I don’t know who is reading this at this point. I haven’t been participating in anyone else’s blog for at least a couple of weeks so I don’t know who knows I still exist. But regardless, I should start blogging again, even if I can’t bring myself to focus on others’ words yet.
What is going to help is that I will take this old laptop in and get it upgraded so I can start using newer browsers and such… AND with that will come some of the browser plug-ins that I can install that will read online text in a computer-generated voice. Then I think I will be better able to read other people’s blogs at present. But as is, there is just no way of focusing on it.
I haven’t figured out how I want to do my current schedule/calendar/daily moods stuff yet. It seems to be bypassing the point of a blog to have a week’s worth of stuff in a single post that I continue to update. But I’m afraid of the information getting too spread out if I post each day as its own post. And I also don’t want to put it off into its own “Page”, as satisfying as that would look visually for me, because then it would be out of context of whatever else I end up posting. decisions, decisions.
I have been individually contacting people I know in-person to ask them to refrain from visiting my blog now. I have been avoiding writing a lot of things in here because I had previously felt comfortable with certain people viewing this. Well, I feel differently about it now. I am in a phase where I need the freedom that comes with anonymity. (If I haven’t contacted you individually, separate from here, then I am still okay with you viewing this. This includes my therapist.)

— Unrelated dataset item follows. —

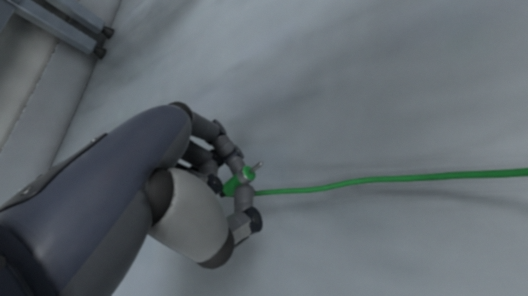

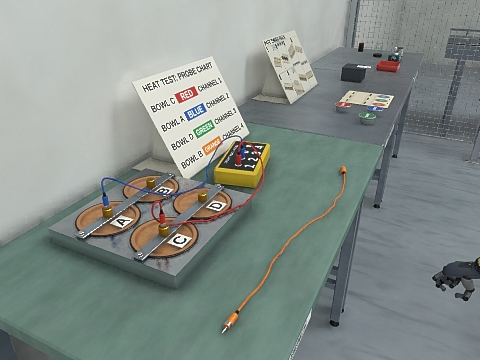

Here’s my disclaimer and frankly it is going to sound harsh: If you are reading this and I HAVE contacted you individually to ask you to stop reading my blog, then frankly my trust in you was misplaced to begin with and if I say anything on here that hurts you, I do not accept responsibility for that. It’s on you. Because I’m asking to return to anonymity for a specific reason: I need a space to say whatever I damn well feel like saying and some of it is going to sound crazy and some of it is going to sound hurtful and some of it is going to be off the walls. I need this space for experimentation.